Há muitas cargas a circular porque o Zimbábue voltou a viver uma derrapagem económica, acentuada com uma grave escassez de dólar americano, que circula em paralelo com o “bond” zimbabueano, altamente desvalorizado.
“É preciso coragem” para pegar em tanta carga por dia, diz à Lusa Elisa Matingo, uma “viúva de frete”, nome dado às carregadoras porque, no início, era um biscate de viúvas que precisavam de um rendimento alternativo.
Todo o dinheiro é bem-vindo, mesmo que seja às custas da crise no Zimbabué. “Eles precisam muito do lado moçambicano, sendo por isso uma vantagem para nós”, diz Elisa, enquanto equilibra uma barra de sabão na cabeça.
Em 2018, o Zimbabué impôs restrições às compras dos seus cidadãos em Moçambique, limitando as quantidades de óleo, arroz e farinha de milho, produtos básicos para a dieta das famílias africanas.
Isso refletiu-se também no negócio das “viúvas de frete”, já que do Zimbabué nada saía para Moçambique.
Mas, em 2020, o cenário mudou: agora os zimbabueanos vendem sabão, bebidas energéticas, pão de forma e sumos em Moçambique e com os lucros compram arroz, farinha de milho, óleo e roupa e sapatos usados para o seu consumo.
“Trabalhamos todos os dias e apenas descansamos aos domingos para ir à igreja”, explica Elisa.
O esforço é grande, mas a atividade “ajuda a completar” o rendimento, aliviando o fardo com as despesas escolares.
“As crianças vão à escola usando transporte público, então o dinheiro também sai daqui”, acrescenta a moçambicana.
Outra “viúva de frete”, Rosa Mudewe, diz à Lusa que chega a ganhar 70 dólares (66 euros) por semana, com os quais ajuda a sustentar uma família de oito membros num dos bairros da única aldeia junto à fronteira do lado moçambicano.
“Carrego carga do Zimbabué para o lado de Moçambique e no regresso carrego produtos moçambicanos, também muito requisitados pelos zimbabueanos”, enfatiza.
Ao lado, Alice Rodolfo diz que ganha até 700 meticais (10 euros) por dia, o que “já é uma grande ajuda”.
O vai e vem era exclusivo de mulheres mais velhas e muitas eram mesmo viúvas, mas a atividade está a atrair pessoas mais jovens, incluindo homens, que também são apelidados de “viúvos de frete”.

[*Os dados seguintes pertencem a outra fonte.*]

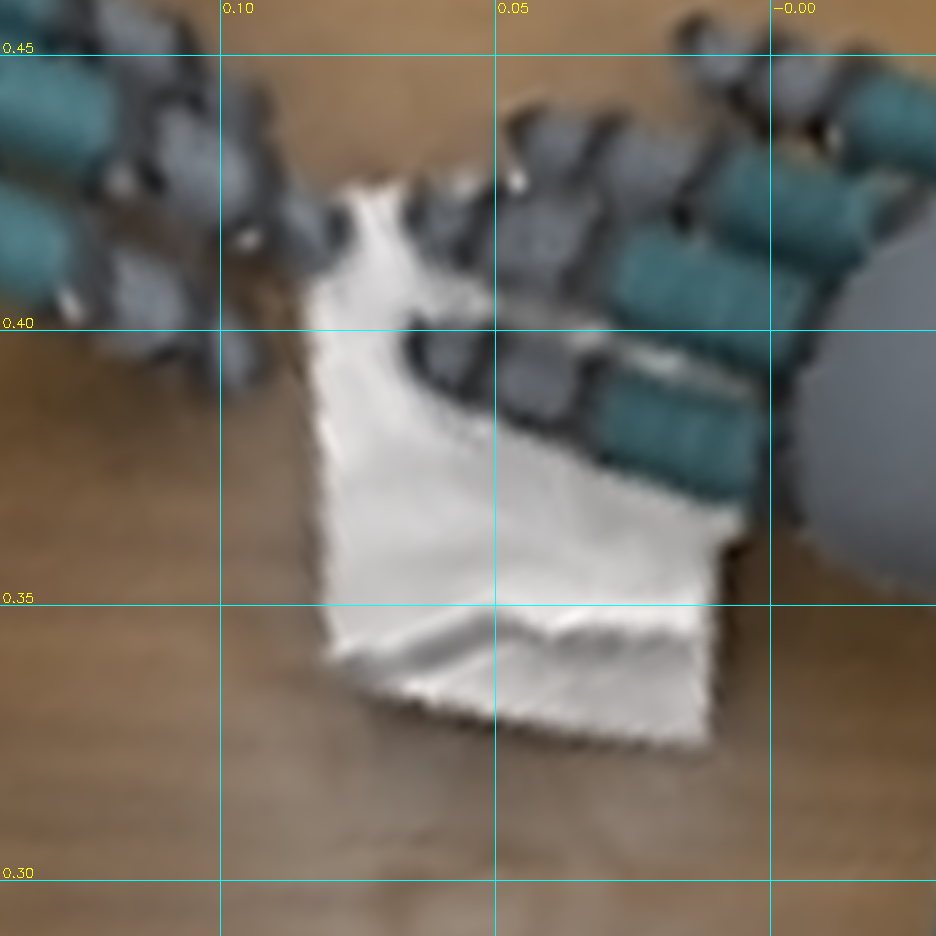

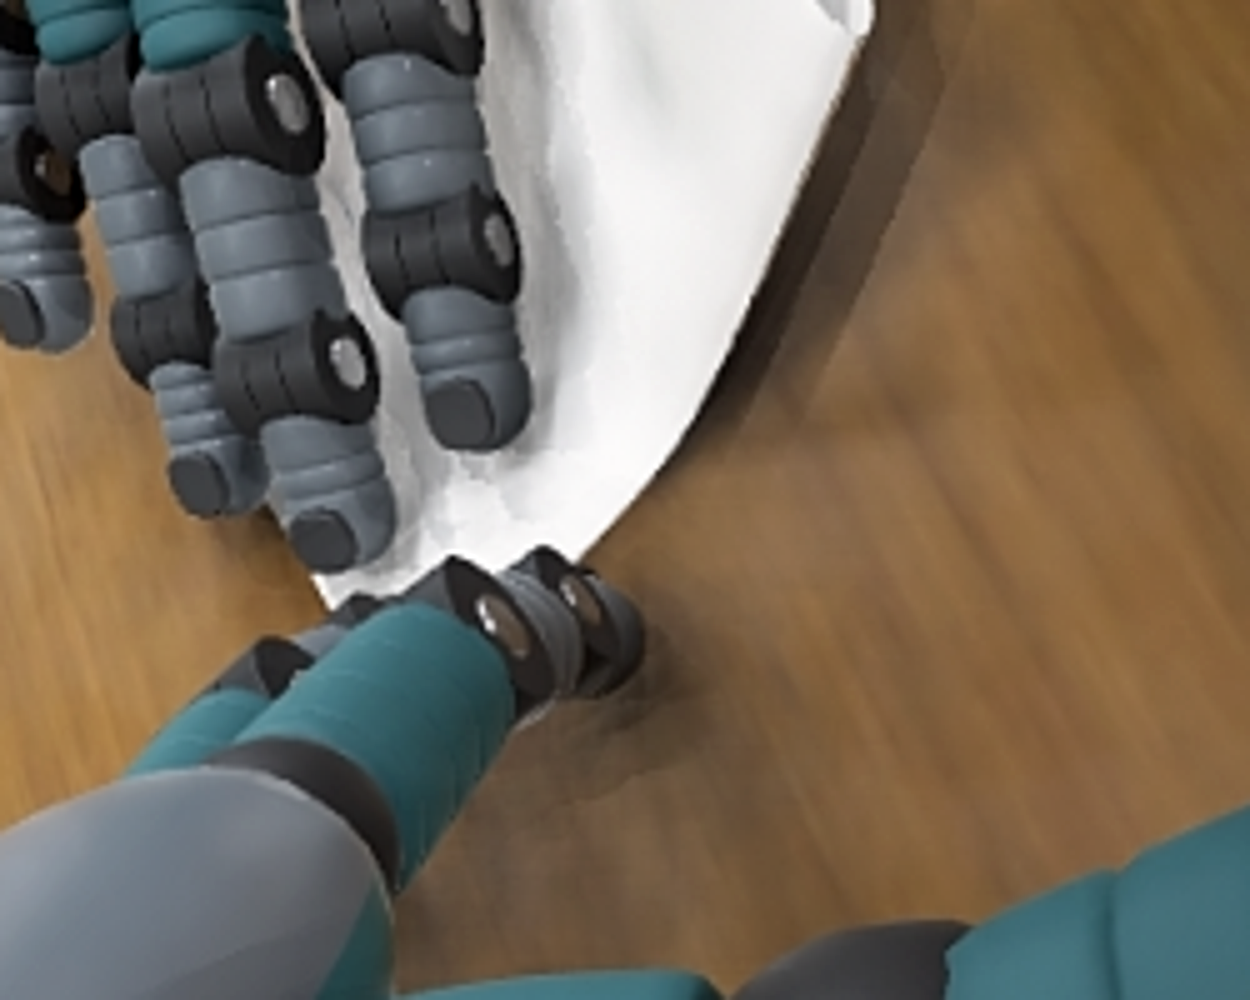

O movimento de zimbabueanos que entraram em Moçambique teve um aumento exponencial na primeira quinzena de fevereiro de 2023, segundo os Serviços provinciais de Migração de Manica.
Um total de 9.524 zimbabueanos atravessaram a fronteira de Machipanda de 01 a 15 de fevereiro, contra 2.380 no período homólogo de 2022, revela Abilio Mate, porta-voz dos Serviços provinciais de Migração da província de Manica.
O porto da Beira e o seu papel no comércio de toda a África Austral são uma das razões do crescimento, conclui.